Puuuh ... ja. So scheint es.
Hatte kürzlich wieder Kontakt mit einer, die Asthma hat, bei der im Mai Covid-19 nachgewiesen wurde.
Sie ist End-Dreißigerin. Sie fühlt sich erschöpft und muss sich immer noch schonen und ihre Herzbeutelentzündung vollends ausheilen lassen.
Ein anderer End-Dreißiger, Sohn einer Bekannten meiner Tante, ist Arzt und hat sich im April infiziert. Er hat's offenbar gut überstanden, merkte es an Erkältungssymptomen und an einem metallischen Geschmack, dass er erkrankt war.

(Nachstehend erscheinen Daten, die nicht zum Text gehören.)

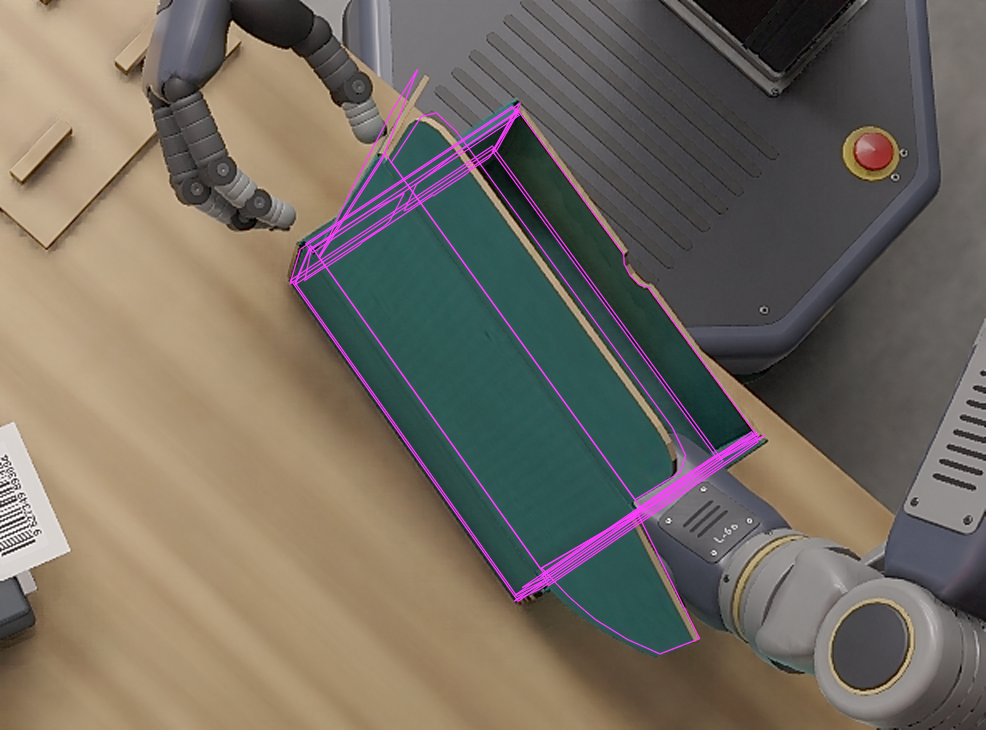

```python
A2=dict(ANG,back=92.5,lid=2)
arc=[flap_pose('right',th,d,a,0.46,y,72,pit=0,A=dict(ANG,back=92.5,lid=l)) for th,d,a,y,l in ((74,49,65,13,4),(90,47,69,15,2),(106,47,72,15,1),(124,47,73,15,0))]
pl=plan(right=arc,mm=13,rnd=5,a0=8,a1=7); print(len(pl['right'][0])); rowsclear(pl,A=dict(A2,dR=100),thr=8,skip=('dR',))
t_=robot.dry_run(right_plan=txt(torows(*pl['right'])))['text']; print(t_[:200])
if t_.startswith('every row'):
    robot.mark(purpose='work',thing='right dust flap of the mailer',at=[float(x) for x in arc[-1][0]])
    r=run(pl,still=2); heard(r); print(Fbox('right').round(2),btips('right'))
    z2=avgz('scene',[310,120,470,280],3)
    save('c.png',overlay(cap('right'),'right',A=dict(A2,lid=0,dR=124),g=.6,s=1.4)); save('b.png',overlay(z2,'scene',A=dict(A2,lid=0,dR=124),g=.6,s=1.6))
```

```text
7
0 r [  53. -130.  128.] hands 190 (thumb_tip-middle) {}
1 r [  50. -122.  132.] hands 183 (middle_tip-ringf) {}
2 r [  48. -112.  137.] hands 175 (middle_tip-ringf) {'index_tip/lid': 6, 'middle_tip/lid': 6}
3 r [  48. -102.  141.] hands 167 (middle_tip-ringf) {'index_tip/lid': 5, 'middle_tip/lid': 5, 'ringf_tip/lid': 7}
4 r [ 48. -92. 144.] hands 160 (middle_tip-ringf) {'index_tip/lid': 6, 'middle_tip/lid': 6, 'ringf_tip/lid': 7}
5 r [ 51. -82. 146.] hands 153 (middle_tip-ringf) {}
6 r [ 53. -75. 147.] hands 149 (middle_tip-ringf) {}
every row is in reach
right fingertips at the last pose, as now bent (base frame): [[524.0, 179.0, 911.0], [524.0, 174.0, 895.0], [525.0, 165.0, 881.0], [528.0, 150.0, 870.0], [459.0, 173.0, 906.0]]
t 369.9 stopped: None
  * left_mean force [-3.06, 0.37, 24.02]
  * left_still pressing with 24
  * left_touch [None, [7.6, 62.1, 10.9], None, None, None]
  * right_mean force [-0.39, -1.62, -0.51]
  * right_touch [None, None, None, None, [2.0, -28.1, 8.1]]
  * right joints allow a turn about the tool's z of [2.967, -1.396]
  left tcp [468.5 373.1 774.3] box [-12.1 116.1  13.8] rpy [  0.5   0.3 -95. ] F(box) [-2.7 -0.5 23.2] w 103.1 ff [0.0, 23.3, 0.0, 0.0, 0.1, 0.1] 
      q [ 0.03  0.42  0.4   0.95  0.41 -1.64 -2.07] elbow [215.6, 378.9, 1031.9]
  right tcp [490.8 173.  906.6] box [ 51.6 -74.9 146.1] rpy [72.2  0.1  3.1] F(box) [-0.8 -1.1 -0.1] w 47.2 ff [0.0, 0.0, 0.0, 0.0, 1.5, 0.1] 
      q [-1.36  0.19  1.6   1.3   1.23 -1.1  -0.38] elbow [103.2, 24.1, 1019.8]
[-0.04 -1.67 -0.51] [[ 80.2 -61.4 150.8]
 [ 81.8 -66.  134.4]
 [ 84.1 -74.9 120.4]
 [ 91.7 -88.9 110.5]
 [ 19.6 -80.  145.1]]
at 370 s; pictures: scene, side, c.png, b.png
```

Aber - wie kürzlich schon erwähnt - einer aus meiner Nachbarschaft war Mitt-Vierziger und ist Ende April bewusstlos aus unserem Haus getragen worden und starb wenige Tage später an Covid-19.
Von älteren Erkrankten habe ich in meinem Umfeld nichts mitbekommen.
Ich hätte Schwierigkeiten, es zu erkennen, da ich allergiebedingt quasi rund ums Jahr Atemwegsbeschwerden habe und zudem aufgrund meines Jobs praktisch jeden Erreger abbekomme, der die Runde macht. Hinzu kommen diffuse Symptome in allen möglichen Bereichen, die stressbedingt sind, sowie eine krankhafte Angst vor Krankheiten. Wenn man sich alle paar Wochen selbst eine neue tödliche Krankheit diagnostiziert, hat man auch etwas weniger Sinn für die Bedrohung, die Corona darstellt - und es ist komisch, wenn es plötzlich genau eine bedrohliche Krankheit gibt, die die Öffentlichkeit ähnlich stark fürchtet wie man selbst alle anderen.
Paradoxerweise könnte ich mich gerade deshalb mit Covid-19 anstecken und in Schwierigkeiten kommen, weil ich damit ausgelastet bin, Angst vor etwas anderem zu haben. Soll ich die Bauchschmerzen ernst nehmen, den zuckenden Muskel oder das Kratzen im Hals? Alles miteinander geht nicht.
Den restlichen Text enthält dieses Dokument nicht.